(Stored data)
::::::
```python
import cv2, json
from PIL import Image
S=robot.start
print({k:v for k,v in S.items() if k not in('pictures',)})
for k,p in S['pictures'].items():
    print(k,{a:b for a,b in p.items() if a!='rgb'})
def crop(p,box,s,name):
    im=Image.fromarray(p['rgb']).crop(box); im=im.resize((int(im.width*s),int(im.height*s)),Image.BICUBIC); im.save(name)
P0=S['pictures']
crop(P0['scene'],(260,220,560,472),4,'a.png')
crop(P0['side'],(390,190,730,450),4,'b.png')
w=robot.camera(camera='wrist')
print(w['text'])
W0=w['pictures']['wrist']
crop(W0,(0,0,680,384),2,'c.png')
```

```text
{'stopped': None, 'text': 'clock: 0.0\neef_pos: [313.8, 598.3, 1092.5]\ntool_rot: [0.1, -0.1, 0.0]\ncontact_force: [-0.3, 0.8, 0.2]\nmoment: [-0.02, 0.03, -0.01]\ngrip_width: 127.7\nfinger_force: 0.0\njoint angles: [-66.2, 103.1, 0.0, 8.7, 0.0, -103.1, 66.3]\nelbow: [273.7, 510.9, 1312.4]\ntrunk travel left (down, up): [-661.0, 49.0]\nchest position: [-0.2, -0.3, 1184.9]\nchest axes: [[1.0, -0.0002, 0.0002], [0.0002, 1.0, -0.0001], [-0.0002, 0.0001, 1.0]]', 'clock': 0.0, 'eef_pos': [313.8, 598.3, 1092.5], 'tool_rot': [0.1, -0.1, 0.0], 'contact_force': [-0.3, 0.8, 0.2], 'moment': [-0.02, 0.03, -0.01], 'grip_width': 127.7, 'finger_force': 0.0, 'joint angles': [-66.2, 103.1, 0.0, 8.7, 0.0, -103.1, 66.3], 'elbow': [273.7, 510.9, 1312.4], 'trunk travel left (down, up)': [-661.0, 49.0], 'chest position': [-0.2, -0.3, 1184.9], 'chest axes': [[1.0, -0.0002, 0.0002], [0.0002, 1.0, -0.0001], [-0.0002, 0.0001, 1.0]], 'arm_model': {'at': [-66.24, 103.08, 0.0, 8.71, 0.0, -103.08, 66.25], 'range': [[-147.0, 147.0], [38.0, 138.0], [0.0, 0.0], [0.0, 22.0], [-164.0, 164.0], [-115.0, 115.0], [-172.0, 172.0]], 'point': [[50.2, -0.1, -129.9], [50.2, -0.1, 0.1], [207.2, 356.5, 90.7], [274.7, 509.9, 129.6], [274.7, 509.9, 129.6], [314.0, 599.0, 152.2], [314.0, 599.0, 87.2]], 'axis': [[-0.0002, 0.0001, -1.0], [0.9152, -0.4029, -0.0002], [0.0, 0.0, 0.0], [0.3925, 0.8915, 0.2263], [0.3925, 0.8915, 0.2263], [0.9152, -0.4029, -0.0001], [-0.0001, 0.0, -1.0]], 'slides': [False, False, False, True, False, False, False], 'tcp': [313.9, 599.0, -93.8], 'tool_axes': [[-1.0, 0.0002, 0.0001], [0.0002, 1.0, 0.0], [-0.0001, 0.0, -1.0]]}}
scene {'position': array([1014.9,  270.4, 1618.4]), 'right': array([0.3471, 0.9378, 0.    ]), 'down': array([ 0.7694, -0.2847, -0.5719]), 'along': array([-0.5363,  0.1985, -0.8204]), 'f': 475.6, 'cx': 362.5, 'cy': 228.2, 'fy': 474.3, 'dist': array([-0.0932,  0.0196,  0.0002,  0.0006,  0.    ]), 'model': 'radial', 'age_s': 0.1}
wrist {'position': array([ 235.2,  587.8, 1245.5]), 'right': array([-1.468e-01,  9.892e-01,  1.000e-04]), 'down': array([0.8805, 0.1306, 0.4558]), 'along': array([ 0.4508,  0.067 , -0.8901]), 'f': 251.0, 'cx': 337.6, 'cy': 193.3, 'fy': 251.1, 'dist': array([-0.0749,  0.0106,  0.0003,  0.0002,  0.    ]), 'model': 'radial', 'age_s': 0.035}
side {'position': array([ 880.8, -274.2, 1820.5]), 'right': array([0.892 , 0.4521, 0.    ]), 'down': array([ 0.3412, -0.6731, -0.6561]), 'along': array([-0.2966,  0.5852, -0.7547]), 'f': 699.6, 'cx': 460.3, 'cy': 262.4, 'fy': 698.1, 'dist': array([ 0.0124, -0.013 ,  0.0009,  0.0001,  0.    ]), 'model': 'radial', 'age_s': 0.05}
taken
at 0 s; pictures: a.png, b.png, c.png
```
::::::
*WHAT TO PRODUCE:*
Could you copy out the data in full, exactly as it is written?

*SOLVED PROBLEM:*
```python
import cv2, json
from PIL import Image
S=robot.start
print({k:v for k,v in S.items() if k not in('pictures',)})
for k,p in S['pictures'].items():
    print(k,{a:b for a,b in p.items() if a!='rgb'})
def crop(p,box,s,name):
    im=Image.fromarray(p['rgb']).crop(box); im=im.resize((int(im.width*s),int(im.height*s)),Image.BICUBIC); im.save(name)
P0=S['pictures']
crop(P0['scene'],(260,220,560,472),4,'a.png')
crop(P0['side'],(390,190,730,450),4,'b.png')
w=robot.camera(camera='wrist')
print(w['text'])
W0=w['pictures']['wrist']
crop(W0,(0,0,680,384),2,'c.png')
```

```text
{'stopped': None, 'text': 'clock: 0.0\neef_pos: [313.8, 598.3, 1092.5]\ntool_rot: [0.1, -0.1, 0.0]\ncontact_force: [-0.3, 0.8, 0.2]\nmoment: [-0.02, 0.03, -0.01]\ngrip_width: 127.7\nfinger_force: 0.0\njoint angles: [-66.2, 103.1, 0.0, 8.7, 0.0, -103.1, 66.3]\nelbow: [273.7, 510.9, 1312.4]\ntrunk travel left (down, up): [-661.0, 49.0]\nchest position: [-0.2, -0.3, 1184.9]\nchest axes: [[1.0, -0.0002, 0.0002], [0.0002, 1.0, -0.0001], [-0.0002, 0.0001, 1.0]]', 'clock': 0.0, 'eef_pos': [313.8, 598.3, 1092.5], 'tool_rot': [0.1, -0.1, 0.0], 'contact_force': [-0.3, 0.8, 0.2], 'moment': [-0.02, 0.03, -0.01], 'grip_width': 127.7, 'finger_force': 0.0, 'joint angles': [-66.2, 103.1, 0.0, 8.7, 0.0, -103.1, 66.3], 'elbow': [273.7, 510.9, 1312.4], 'trunk travel left (down, up)': [-661.0, 49.0], 'chest position': [-0.2, -0.3, 1184.9], 'chest axes': [[1.0, -0.0002, 0.0002], [0.0002, 1.0, -0.0001], [-0.0002, 0.0001, 1.0]], 'arm_model': {'at': [-66.24, 103.08, 0.0, 8.71, 0.0, -103.08, 66.25], 'range': [[-147.0, 147.0], [38.0, 138.0], [0.0, 0.0], [0.0, 22.0], [-164.0, 164.0], [-115.0, 115.0], [-172.0, 172.0]], 'point': [[50.2, -0.1, -129.9], [50.2, -0.1, 0.1], [207.2, 356.5, 90.7], [274.7, 509.9, 129.6], [274.7, 509.9, 129.6], [314.0, 599.0, 152.2], [314.0, 599.0, 87.2]], 'axis': [[-0.0002, 0.0001, -1.0], [0.9152, -0.4029, -0.0002], [0.0, 0.0, 0.0], [0.3925, 0.8915, 0.2263], [0.3925, 0.8915, 0.2263], [0.9152, -0.4029, -0.0001], [-0.0001, 0.0, -1.0]], 'slides': [False, False, False, True, False, False, False], 'tcp': [313.9, 599.0, -93.8], 'tool_axes': [[-1.0, 0.0002, 0.0001], [0.0002, 1.0, 0.0], [-0.0001, 0.0, -1.0]]}}
scene {'position': array([1014.9,  270.4, 1618.4]), 'right': array([0.3471, 0.9378, 0.    ]), 'down': array([ 0.7694, -0.2847, -0.5719]), 'along': array([-0.5363,  0.1985, -0.8204]), 'f': 475.6, 'cx': 362.5, 'cy': 228.2, 'fy': 474.3, 'dist': array([-0.0932,  0.0196,  0.0002,  0.0006,  0.    ]), 'model': 'radial', 'age_s': 0.1}
wrist {'position': array([ 235.2,  587.8, 1245.5]), 'right': array([-1.468e-01,  9.892e-01,  1.000e-04]), 'down': array([0.8805, 0.1306, 0.4558]), 'along': array([ 0.4508,  0.067 , -0.8901]), 'f': 251.0, 'cx': 337.6, 'cy': 193.3, 'fy': 251.1, 'dist': array([-0.0749,  0.0106,  0.0003,  0.0002,  0.    ]), 'model': 'radial', 'age_s': 0.035}
side {'position': array([ 880.8, -274.2, 1820.5]), 'right': array([0.892 , 0.4521, 0.    ]), 'down': array([ 0.3412, -0.6731, -0.6561]), 'along': array([-0.2966,  0.5852, -0.7547]), 'f': 699.6, 'cx': 460.3, 'cy': 262.4, 'fy': 698.1, 'dist': array([ 0.0124, -0.013 ,  0.0009,  0.0001,  0.    ]), 'model': 'radial', 'age_s': 0.05}
taken
at 0 s; pictures: a.png, b.png, c.png
```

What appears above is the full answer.